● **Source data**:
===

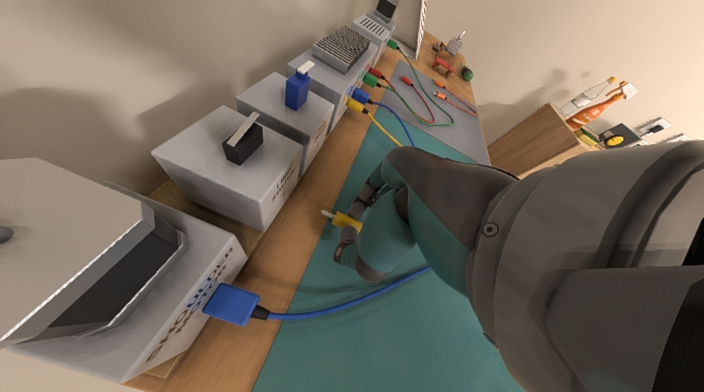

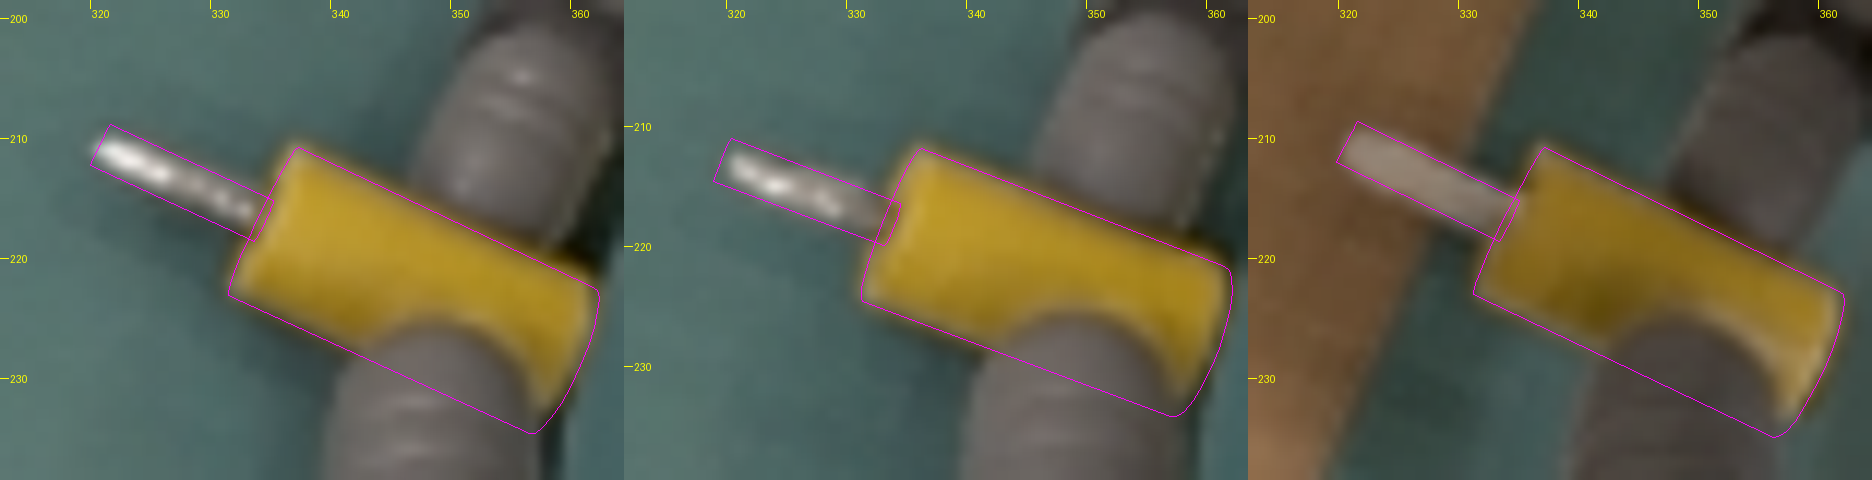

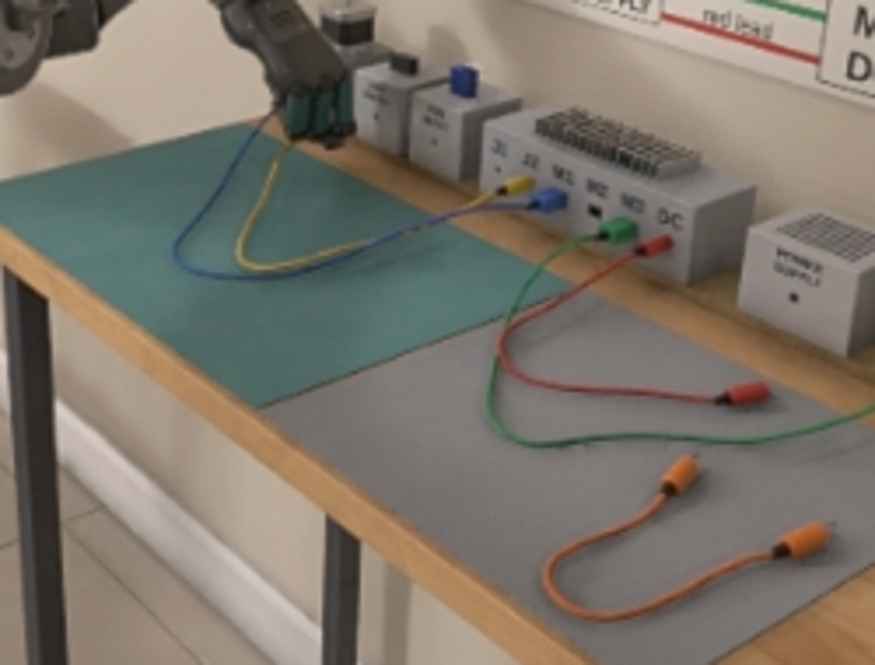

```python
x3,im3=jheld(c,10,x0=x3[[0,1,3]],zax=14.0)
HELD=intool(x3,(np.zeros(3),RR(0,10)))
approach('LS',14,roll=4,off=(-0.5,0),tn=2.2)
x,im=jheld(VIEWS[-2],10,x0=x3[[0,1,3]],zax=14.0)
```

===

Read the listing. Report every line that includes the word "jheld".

x3,im3=jheld(c,10,x0=x3[[0,1,3]],zax=14.0)
x,im=jheld(VIEWS[-2],10,x0=x3[[0,1,3]],zax=14.0)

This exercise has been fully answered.